Testimony given at trial disclosed that plaintiff was a three-year-old deaf mute. At the time the injury occurred, defendants’ dog, a great Pyrenees, was seven years old and weighed approximately 135 pounds. The dog was housed at the rear of defendants’ lot. It was secured by a 25-foot chain which was in turn attached to a small swivel at the end of a stake anchored in the ground. The only fence separating this area from the property around it was one that ran along the property line between defendants’ and plaintiff’s lots.

Mrs. Hayes, one of the defendants, testified to the following: plaintiff, her 13-year-old sister, and defendant’s 17-year-old daughter frequently played together. Defendant had never invited the plaintiff to come to her yard to play, hut on several occasions the injured child had entered the property for brief periods of time. Defendant further testified that she had told her 17-year-old daughter not to have other children play on their property, and that if an invitation ever had been extended to the plaintiff to visit defendants’ property, that invitation must have been extended by her 17-year-old daughter.

The plaintiff’s sister testified that the defendant had never told her, or told other children in her presence, to leave the defendants’ property.
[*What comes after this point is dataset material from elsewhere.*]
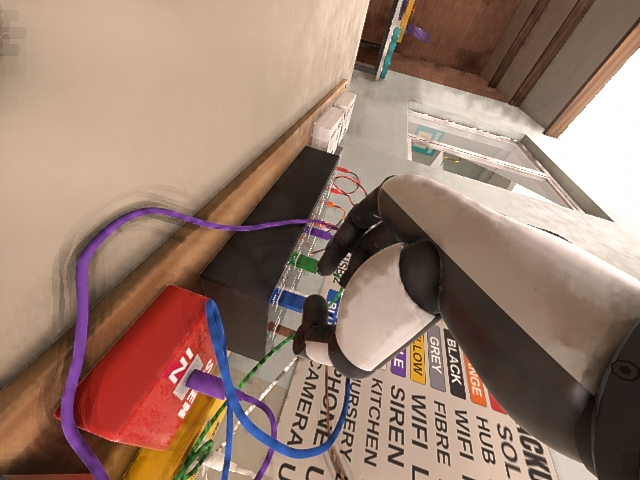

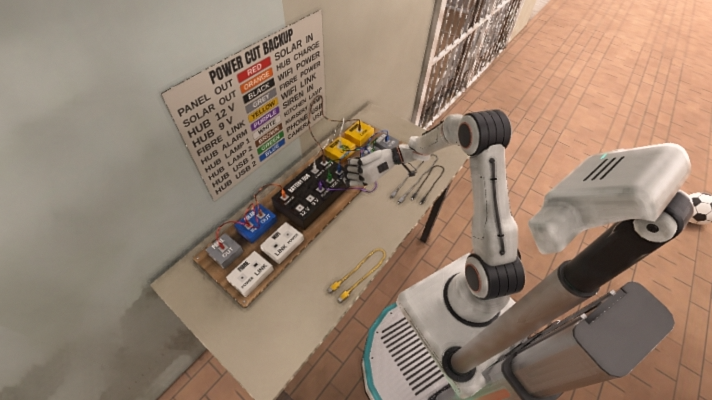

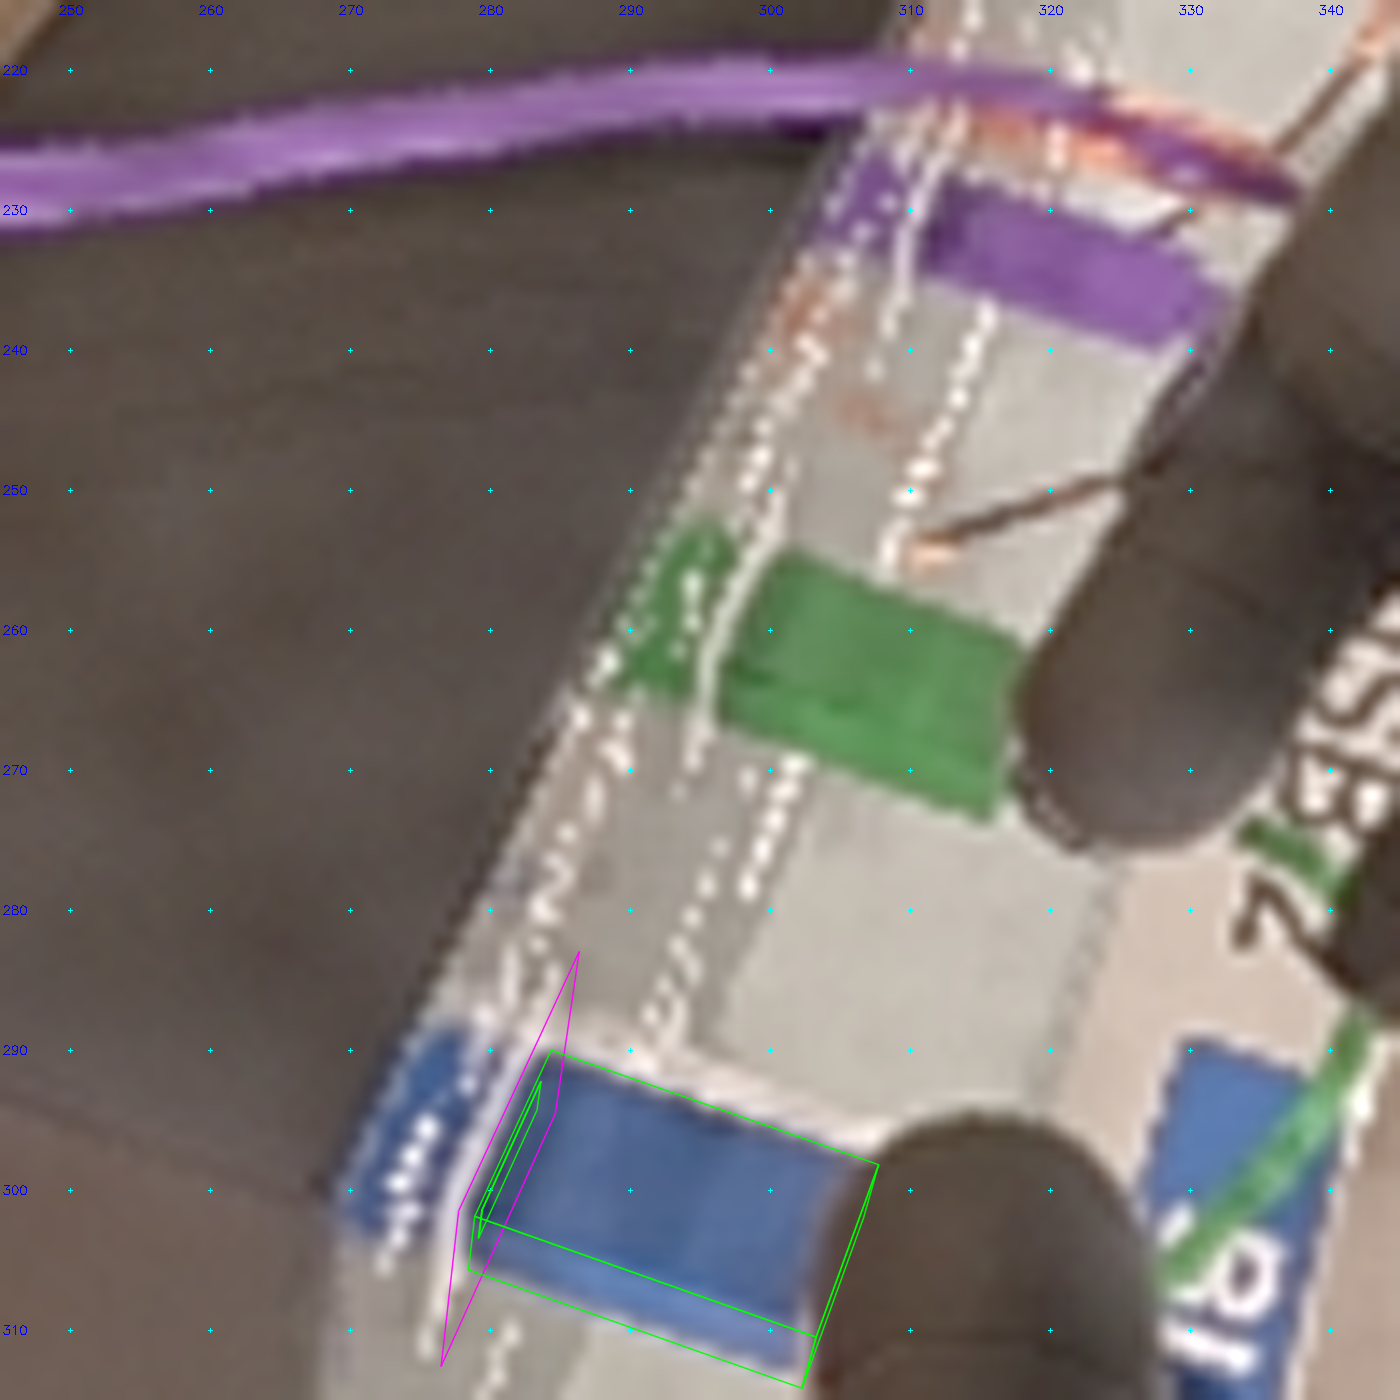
On the evening of the day of the accident, Mrs. Hayes was not at home. Before plaintiff wandered into the area where the dog was chained, she had been playing in defendants’ front yard, with several neighborhood children congregated nearby.

Plaintiff’s cause of action is based upon the liability of a dog owner as set forth by statute:

*530“The owner of any dogs which shall without provocation hite any person while such person is on or in a public place, or lawfully on or in a private place, including the property of the owner of such dog, shall be liable for such damages as may be suffered by the person bitten, regardless of the former viciousness of such dog or the owner’s knowledge of such viciousness.
“A person is lawfully upon the private property of such owner within the meaning of this act when he is on such property in the performance of any duty imposed upon him by the laws of this state or by' the laws or postal regulations of the United States of America, or when he is on such property as an invitee or licensee of the person lawfully in possession of the property.” MCLA § 287.351 (Stat Ann 1967 Rev § 12.544).

The trial court, in a written opinion, held that the statute in question made no provision for the extension of an invitation or the granting of a license by one other than one in lawful possession of the property. The court ruled that defendants, as sole owners of the land in question, were the only ones who had lawful possession of the premises. GCR 1963, 517.1.

“The statute in question is remedial in character, and it is to be presumed that the legislature intended the most beneficial construction of the act consistent with a proper regard for the ordinary canons of construction.” In re Cameron’s Estate (1912), 170 Mich 578, 582.

The trial court correctly held that statutes which are enacted in derogation of the common law must be strictly construed. Holland v. Eaton (1964), 373 Mich 34, 39. However, this requirement of statutory construction does not mandate an interpretation of the statute beyond its legislative purpose and plain *531meaning. MCLA § 8.3 (Stat Ann 1969 Rev § 2.212); In re Cameron’s Estate, supra.

The trial court erred when it held that plaintiff, as a matter of law, could not have been on defendants’ property as an implied licensee. We hold that the evidence produced at trial clearly preponderates against this finding of fact. Shaw v. Wiegartz (1965), 1 Mich App 271; OCR 1963, 517.1; see also, Authors’ Comments in 2 Honigman & Hawkins, Michigan Court Rules Annotated (2d ed), p 593.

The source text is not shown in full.